Slovakia’s Insurance Sector In Q210 As of January 2010, the latest figures from either the National Bank of Slovakia (NBS) or the insurance trade association SLASPO pertained to H109. Although the absolute premium figures from the two sources differ slightly, the trends are consistent. According to the NBS, total life premium in H109 was EUR506mn, or 7% lower than in H108. Meanwhile, non-life premium fell by 3% to EUR524mn. In both segments, the numbers of insurance contracts outstanding was higher at the end of June 2009 than it had been one year previously. Given the generally dismal economic environment – and the volatility in financial markets following the Global Financial Crisis – this is a positive outcome; however, it suggests that most of the Slovak insurance sector faced downwards pricing pressure.

In the life segment, the total number of life policies outstanding rose from 8.570mn at the end of June 2008 to 8.925mn at the end of June 2009. The number of traditional life assurance policies dropped from 2.693mn to 2.380mn. However, the number of unit-linked policies rose from 600,522 to 702,317, and the number of supplementary policies increased from 4.588mn to 5.106mn. In short, it was the broadening of the client base of these two lines that underpinned the resilience (by the standards of the rest of Central and Eastern Europe) in life premiums.

In the non-life segment, the total number of policies rose from 6.687mn at the end of June 2008 to 7.175mn at the end of June 2009. The number of liability insurance policies fell from 1.135mn to 1.124mn, but numbers rose for virtually all other classes. Most noteworthy, though, were trends in the motor insurance lines. CMTPL premiums fell by 12% to EUR166mn, even as the number of policies rose by 11% to 2.075mn. The number of CASCO policies increased by 38% to just over 752,200. However, CASCO premiums dropped by 2.5% to EUR150mn. Fire insurance stood out as a line where the number of policies remained more or less unchanged, but where premiums actually rose by 8% to EUR126mn. Few of the major cross-border insurance companies actually commented on their operations in Slovakia. However, Vienna Insurance Group, whose companies (Kooperativa, Komunálna and Kontinuita) accounted for nearly 30% of the non-life segment and a marginally smaller portion of the life segment in the first half of 2009, according to SLASPO, noted in its report for the first three quarters of 2009 that it had achieved double digit growth in life premiums in Slovakia (among other countries). This indicates that these companies have been gaining ground in Slovakia. We suspect that the gains were at the expense of at least one of Allianz, ALICO or Generali/PPF, whose subsidiaries in Slovakia were the next three largest players in the life segment, with respective shares of 24%, 12% and 9%. The non-life segment is also fairly concentrated. The Vienna Insurance Group companies are, combined, Slovakia’s second largest non-life group. The subsidiaries of Allianz and Generali/PPF are the largest and the third largest players in that segment, with market shares of 39% and 11% respectively.

Issues To Watch

Pricing In The Motor Insurance Segments In spite of the structure of the non-life market, it appears that the protagonists do not have pricing power. If prices fail to stabilise and the number of policies stops growing, premiums for CMTPL and CASCO could slide.

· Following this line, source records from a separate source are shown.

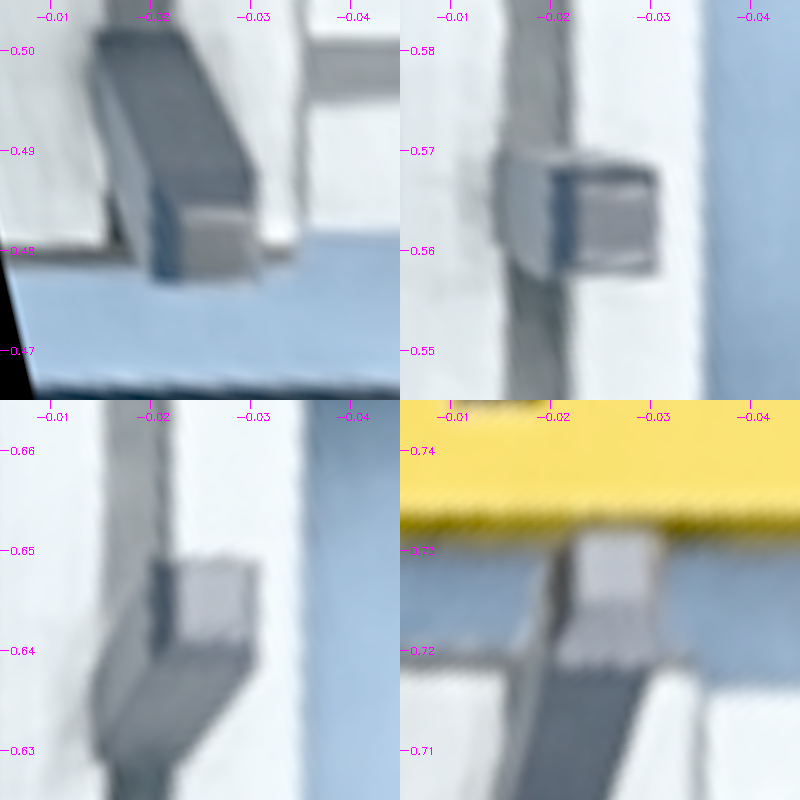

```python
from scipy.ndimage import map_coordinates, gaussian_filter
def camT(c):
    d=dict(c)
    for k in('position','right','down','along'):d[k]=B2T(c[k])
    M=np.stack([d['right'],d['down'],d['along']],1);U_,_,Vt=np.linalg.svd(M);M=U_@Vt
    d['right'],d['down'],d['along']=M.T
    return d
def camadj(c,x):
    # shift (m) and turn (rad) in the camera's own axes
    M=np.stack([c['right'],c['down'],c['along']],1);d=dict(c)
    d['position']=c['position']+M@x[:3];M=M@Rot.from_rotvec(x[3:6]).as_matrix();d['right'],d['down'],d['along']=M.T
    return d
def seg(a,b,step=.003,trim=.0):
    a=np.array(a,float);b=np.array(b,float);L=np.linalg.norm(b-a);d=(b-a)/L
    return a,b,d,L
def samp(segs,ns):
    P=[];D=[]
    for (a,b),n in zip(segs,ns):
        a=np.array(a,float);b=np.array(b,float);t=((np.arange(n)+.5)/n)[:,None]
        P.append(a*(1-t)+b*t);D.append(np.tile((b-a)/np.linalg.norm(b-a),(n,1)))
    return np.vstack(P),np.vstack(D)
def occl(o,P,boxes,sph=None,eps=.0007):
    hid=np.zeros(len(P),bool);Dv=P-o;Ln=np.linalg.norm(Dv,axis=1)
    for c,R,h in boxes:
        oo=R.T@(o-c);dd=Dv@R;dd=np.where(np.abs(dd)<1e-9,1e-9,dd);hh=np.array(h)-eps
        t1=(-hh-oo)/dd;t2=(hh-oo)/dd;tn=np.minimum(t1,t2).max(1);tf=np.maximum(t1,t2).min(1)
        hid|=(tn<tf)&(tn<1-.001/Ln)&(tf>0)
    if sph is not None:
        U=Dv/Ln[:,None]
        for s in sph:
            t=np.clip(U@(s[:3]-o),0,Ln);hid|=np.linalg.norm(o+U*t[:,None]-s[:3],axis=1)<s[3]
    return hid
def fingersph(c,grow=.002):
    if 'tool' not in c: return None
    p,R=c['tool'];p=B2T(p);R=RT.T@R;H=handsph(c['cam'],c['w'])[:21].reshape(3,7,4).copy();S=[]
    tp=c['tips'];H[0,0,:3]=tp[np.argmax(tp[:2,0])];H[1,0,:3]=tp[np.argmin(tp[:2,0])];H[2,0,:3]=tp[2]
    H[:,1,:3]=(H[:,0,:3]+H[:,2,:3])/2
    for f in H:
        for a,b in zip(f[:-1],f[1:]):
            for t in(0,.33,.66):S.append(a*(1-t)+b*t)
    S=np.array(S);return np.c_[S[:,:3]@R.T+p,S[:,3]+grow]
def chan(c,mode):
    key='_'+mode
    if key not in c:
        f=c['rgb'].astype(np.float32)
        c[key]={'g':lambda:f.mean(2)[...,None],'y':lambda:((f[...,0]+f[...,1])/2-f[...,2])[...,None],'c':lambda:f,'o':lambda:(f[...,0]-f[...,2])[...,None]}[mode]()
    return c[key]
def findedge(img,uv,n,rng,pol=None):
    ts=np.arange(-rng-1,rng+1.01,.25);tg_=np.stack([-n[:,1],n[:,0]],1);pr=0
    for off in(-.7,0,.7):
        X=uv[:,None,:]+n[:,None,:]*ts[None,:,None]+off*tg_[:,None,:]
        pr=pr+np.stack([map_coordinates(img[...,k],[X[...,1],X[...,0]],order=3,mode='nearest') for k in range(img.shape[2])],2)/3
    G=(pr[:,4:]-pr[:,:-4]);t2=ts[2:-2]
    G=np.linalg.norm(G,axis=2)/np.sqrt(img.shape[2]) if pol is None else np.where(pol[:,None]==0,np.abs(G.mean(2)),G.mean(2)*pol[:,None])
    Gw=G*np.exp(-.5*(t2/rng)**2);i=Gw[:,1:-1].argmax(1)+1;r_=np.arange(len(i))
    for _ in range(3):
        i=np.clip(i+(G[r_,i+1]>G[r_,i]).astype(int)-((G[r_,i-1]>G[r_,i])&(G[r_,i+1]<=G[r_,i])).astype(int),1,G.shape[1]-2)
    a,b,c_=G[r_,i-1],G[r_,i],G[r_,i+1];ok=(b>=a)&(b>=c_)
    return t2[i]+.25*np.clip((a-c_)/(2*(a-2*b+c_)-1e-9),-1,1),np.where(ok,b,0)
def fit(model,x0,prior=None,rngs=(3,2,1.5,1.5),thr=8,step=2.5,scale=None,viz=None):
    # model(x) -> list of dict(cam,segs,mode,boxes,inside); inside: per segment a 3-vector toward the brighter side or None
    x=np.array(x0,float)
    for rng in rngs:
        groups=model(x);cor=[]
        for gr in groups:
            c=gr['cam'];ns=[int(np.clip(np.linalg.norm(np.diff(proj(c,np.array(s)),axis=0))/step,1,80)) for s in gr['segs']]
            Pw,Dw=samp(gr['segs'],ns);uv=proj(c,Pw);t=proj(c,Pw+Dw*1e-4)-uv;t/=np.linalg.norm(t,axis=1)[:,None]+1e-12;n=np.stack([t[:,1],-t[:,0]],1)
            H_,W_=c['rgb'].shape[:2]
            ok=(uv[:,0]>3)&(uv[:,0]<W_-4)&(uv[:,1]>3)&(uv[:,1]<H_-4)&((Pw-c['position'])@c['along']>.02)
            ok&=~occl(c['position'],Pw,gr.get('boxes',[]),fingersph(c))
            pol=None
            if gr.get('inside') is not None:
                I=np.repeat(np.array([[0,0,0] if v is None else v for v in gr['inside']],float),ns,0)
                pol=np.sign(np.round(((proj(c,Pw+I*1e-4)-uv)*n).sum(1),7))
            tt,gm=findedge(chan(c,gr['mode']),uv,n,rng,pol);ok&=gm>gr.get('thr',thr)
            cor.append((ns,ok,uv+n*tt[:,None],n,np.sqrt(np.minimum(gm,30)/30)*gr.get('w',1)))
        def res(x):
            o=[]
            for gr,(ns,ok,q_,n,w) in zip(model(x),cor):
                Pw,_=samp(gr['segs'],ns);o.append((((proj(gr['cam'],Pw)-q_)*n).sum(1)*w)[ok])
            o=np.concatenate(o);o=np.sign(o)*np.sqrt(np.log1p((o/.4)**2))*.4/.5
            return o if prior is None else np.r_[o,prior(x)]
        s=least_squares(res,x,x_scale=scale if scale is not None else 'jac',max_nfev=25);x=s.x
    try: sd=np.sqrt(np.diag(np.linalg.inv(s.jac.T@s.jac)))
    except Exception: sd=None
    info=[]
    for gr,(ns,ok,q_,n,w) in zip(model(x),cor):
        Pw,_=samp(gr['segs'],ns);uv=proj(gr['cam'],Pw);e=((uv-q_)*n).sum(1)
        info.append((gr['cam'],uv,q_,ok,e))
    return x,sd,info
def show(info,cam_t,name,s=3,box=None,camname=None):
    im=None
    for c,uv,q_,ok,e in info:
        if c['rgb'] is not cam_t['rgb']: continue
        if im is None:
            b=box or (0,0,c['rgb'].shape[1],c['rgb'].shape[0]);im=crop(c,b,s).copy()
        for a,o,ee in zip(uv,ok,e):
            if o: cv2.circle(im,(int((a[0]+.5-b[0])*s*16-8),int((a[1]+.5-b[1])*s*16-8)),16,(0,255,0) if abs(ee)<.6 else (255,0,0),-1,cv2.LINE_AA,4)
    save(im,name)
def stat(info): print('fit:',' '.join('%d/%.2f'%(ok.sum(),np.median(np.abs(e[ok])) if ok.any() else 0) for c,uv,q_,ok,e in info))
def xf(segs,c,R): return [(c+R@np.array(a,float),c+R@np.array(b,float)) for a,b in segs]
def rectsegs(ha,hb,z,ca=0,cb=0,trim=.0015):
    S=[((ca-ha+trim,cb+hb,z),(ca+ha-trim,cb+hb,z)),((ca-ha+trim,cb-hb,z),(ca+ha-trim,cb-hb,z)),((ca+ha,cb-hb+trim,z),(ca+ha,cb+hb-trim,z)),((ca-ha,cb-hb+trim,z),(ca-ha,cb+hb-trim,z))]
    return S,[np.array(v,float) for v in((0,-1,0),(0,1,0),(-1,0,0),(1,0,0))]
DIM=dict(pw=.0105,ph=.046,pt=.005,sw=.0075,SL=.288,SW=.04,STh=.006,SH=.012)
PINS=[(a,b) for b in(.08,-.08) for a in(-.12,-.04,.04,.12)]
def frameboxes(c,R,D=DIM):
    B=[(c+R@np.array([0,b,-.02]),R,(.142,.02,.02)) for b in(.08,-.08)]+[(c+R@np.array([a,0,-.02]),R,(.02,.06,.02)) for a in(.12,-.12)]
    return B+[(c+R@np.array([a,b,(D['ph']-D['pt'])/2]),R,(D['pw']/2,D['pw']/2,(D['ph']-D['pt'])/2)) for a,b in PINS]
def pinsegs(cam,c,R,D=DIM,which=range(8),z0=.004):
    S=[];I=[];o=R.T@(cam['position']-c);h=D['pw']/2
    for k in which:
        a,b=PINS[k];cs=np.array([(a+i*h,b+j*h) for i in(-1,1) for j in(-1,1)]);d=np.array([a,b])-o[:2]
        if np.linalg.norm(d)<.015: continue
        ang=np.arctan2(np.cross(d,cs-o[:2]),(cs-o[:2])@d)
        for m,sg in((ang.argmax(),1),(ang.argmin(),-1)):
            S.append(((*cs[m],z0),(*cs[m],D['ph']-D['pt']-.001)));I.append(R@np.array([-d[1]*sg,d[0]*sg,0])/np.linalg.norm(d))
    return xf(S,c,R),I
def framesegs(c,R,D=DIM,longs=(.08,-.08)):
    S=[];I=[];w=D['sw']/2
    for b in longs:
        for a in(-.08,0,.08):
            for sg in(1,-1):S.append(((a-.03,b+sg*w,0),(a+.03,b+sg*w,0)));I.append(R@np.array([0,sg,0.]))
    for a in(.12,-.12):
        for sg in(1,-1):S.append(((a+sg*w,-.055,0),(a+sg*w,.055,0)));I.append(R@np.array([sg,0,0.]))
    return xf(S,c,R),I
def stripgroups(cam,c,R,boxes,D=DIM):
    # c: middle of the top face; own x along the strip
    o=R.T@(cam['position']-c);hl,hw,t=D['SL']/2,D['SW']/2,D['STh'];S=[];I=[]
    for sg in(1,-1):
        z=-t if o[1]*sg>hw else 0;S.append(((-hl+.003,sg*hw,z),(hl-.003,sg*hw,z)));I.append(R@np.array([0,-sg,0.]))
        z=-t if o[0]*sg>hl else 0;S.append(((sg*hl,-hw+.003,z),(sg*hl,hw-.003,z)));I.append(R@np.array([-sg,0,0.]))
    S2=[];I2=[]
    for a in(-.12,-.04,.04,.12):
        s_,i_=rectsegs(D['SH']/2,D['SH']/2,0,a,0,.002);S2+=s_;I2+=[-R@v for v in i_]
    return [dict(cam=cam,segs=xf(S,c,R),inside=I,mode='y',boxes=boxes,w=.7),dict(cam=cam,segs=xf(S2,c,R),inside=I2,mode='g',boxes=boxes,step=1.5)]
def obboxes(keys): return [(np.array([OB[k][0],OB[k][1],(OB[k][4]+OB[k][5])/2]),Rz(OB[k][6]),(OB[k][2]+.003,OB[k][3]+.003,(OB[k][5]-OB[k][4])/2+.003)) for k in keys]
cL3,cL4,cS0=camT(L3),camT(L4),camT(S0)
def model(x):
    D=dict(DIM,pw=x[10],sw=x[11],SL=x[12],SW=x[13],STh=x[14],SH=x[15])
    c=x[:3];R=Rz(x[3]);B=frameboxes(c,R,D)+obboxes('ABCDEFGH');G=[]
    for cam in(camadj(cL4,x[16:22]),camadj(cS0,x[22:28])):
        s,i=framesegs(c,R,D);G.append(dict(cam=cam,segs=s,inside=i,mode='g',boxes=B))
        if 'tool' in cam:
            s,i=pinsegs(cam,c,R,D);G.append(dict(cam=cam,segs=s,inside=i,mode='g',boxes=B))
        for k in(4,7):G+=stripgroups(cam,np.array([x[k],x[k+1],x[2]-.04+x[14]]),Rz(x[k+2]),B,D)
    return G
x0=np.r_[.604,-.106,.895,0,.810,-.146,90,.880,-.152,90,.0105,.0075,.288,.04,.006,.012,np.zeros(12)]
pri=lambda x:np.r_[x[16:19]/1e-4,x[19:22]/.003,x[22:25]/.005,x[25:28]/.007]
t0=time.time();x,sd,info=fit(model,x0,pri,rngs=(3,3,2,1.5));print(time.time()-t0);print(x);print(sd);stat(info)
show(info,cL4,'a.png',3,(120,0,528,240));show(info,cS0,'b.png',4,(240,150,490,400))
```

Policy Numbers For Unit-Linked And Supplementary Life Products As noted above, it is the growth in the number of policies in these lines that has underpinned the stability of the life segment. Should the number of policies being issued stabilise or fall, the market will weaken.

Investment Earnings Some of the insurance companies may find it difficult to maintain investment earnings during 2010, especially if volatility in other regional bond markets affects that of Slovakia. Fortunately, most of the major insurers are subsidiaries of very large multi-national groups.